Bismillahirrahmanirrahim
Birinci Sualleri: Niçin eskiden Hürriyetin başında siyasetle hararetle meşgul oluyordun, bu kırk seneye yakındır ki bütün bütün terk ettin?
Elcevap: siyaset-i beşeriyenin en esaslı bir kanun-u esasîsi olan, “Selâmet-i millet için fertler feda edilir. Cemaatin selâmeti için eşhas kurban edilir. Vatan için herşey feda edilir” diye, bütün nev-i beşerdeki şimdiye kadar dehşetli cinayetler bu kanunun su-i istimalinden neş’et ettiğini kat’iyen bildim.
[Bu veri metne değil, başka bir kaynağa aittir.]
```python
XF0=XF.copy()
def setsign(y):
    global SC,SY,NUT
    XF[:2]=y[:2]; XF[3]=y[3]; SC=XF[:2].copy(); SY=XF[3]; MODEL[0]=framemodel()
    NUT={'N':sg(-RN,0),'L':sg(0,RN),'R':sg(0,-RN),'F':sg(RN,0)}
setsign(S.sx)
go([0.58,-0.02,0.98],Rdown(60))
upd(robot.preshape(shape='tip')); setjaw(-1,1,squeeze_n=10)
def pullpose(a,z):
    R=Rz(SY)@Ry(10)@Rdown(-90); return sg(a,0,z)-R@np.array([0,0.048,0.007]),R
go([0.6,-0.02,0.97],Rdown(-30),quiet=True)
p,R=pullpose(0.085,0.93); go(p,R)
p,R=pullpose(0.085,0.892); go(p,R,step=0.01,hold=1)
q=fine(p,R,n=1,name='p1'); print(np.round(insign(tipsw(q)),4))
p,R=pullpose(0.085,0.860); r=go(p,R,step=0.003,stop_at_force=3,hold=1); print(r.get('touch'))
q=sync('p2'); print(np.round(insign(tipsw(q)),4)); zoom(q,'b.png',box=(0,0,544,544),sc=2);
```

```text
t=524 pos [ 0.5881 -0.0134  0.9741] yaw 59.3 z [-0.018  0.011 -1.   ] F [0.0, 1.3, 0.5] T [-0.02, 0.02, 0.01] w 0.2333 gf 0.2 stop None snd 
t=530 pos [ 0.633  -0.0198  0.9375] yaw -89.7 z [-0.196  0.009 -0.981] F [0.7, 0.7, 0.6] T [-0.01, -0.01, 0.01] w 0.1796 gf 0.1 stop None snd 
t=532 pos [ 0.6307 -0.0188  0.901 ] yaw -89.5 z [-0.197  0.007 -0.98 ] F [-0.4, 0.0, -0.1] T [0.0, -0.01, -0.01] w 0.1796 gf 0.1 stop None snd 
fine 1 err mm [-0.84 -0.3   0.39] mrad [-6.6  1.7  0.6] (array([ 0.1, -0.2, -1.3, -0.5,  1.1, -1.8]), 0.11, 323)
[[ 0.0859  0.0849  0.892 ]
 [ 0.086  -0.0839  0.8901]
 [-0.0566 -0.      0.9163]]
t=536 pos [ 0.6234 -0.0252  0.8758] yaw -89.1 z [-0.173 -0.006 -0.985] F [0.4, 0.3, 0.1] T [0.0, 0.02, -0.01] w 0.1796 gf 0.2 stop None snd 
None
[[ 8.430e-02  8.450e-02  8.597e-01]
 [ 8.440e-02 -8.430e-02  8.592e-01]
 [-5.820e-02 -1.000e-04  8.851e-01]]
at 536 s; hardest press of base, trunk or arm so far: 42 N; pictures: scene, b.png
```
Bu kanun-u esasî-yi beşeriye, bir hadd-i muayyenesi olmadığı için çok su-i istimale yol açmış. İki Harb-i Umumî, bu gaddar kanun-u esasînin su-i istimalinden çıkıp bin sene beşerin terakkiyatını zîr ü zeber ettiği gibi, on câni yüzünden doksan mâsumun mahvına fetva verdi. Bir menfaat-i umumî perdesi altında şahsî garazlar, bir câni yüzünden bir kasabayı harap etti. Risale-i Nur bu hakikati bazı mecmua ve müdafaatta ispat ettiği için onlara havale ediyorum.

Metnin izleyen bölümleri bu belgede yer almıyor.